HVOB sind die Profis im Bereich des sphärischen Deep House. Die Abkürzung steht für Her Voice Over Boys und genau dieses „over“ ist stilgebend für die Musik des Wiener Duos, die einen riesigen Klangraum erschafft und ihn neben sparsamen Sounds und Beats vor allem mit einer Stimme füllt. Diese gehört Anna Müller und „betörend“ ist dafür das richtige Adjektiv, schon auf „HVOB“ (2013) und „Trialog“ (2015) war der Gesang so eindringlich und packend, dass sich die Platten über Wochen in der Musikanlage festsetzten.

„Silk“ beginnt in dieser Hinsicht nun, weitere zwei Jahre später, mit einer Überraschung: Nach moll-getränkten Akkorden kommt bei „The Blame Game“ nicht etwa Müller aus den Lautsprechern, sondern eine ungewohnte, männliche Stimme. Sie gehört dem Londoner Gitarristen und Musiker Winston Marshall, der die neuen Tracks mitkomponierte und -produzierte und somit maßgeblich für die Anmutung der aktuellen HVOB-Soundwelt mitverantwortlich ist. Ihm könnte auch der erstaunlich sperrig-noisige Mittelteil des Eröffnungstracks geschuldet sein, der in seiner Düsternis und Verzerrung tatsächlich Neuland darstellt, das vorher höchstens in „Azrael“ etwas anklang.
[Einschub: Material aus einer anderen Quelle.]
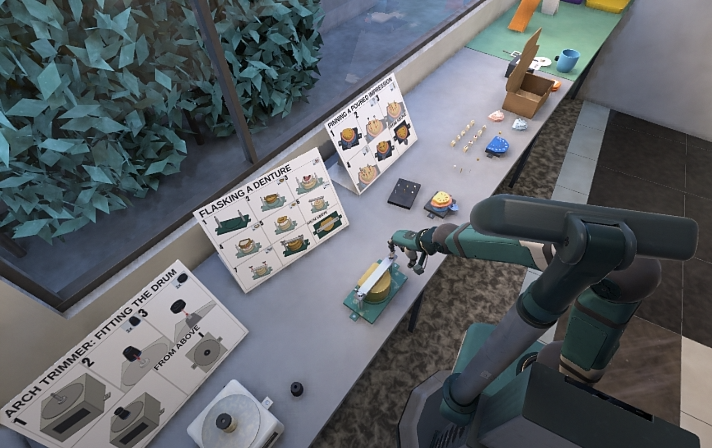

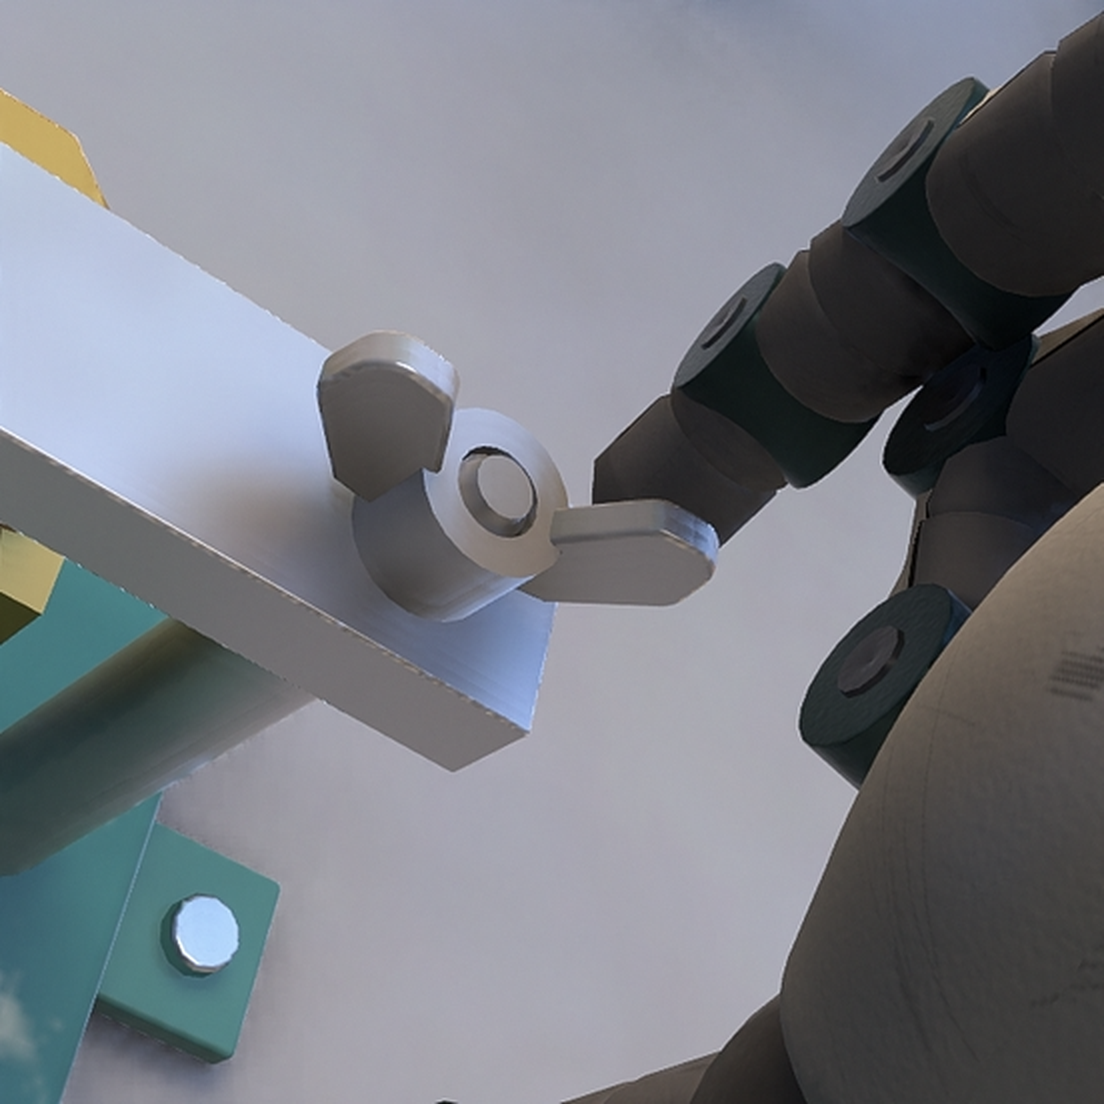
Ansonsten folgt „The Blame Game“ dem gewohnten HVOB-Spannungsbogen: erst ein langsames Aufbäumen, gefolgt von einem energischen Höhepunkt und letztendlich ein melancholischer, desillusionierter Schluss. Der Song endet mit der Frage: „Is there any tea left?“ Inwiefern das mit den Schuldzuweisungen des Titels zu tun hat, weiß wohl nur die Band, aber der Sound erfüllt seine Aufgabe einmal mehr perfekt. Von allen sieben Tracks geht „Deus“ am meisten nach vorne. Ein treibender Bass gibt nach einer Minute Intro das Tempo vor, nach und nach mischen sich Hits und Hihats in verschiedenen Rhythmen dazu.

Zieht man „Astra“ und „Glimmer“ als Zwischenspiele ab, bleiben neben der Vorabsingle „The Blame Game“ vier weitere Tracks, die dank ihrer Länge von fünf bis sieben Minuten letztendlich eine Laufzeit von 35 Minuten ergeben. So richtig Album nennen kann sich „Silk“ insofern eigentlich nicht – das per se als Minuspunkt zu verbuchen, wird der Platte aber nicht gerecht, denn HVOBs Musik war schon immer dafür prädestiniert, auf Dauerschleife zu laufen. In der flächigen, progressiven Klangästhetik ist das bereits so angelegt und daran ändert sich auch auf „Silk“ rein gar nichts.

Nach Touren über den ganzen Planeten und Gigs beim Burning Man Festival, auf der chinesischen Mauer, im Boiler Room und für ARTE in Paris müssen Müller und Paul Wallner niemandem mehr ihr Können beweisen, sondern interpretieren stattdessen mit neuem Input von Winston Marshall ihr Konzept neu. Brachten die vorigen Alben noch in erster Linie Tracks mit Vocals, ist daraus jetzt auf „Silk“ eine songähnlichere Struktur geworden – „Torrid Soul“ hat fast schon so etwas wie einen wiederkehrenden Refrain. Die größte Veränderung bleibt aber die neue, samtige Stimme Marshalls, die alles Gewohnte perfekt ergänzt. „Hands Away“ begleitet pianoschwanger aus dem Minialbum heraus und dann kann es auch schon wieder losgehen mit der seidig-weichen Betörung.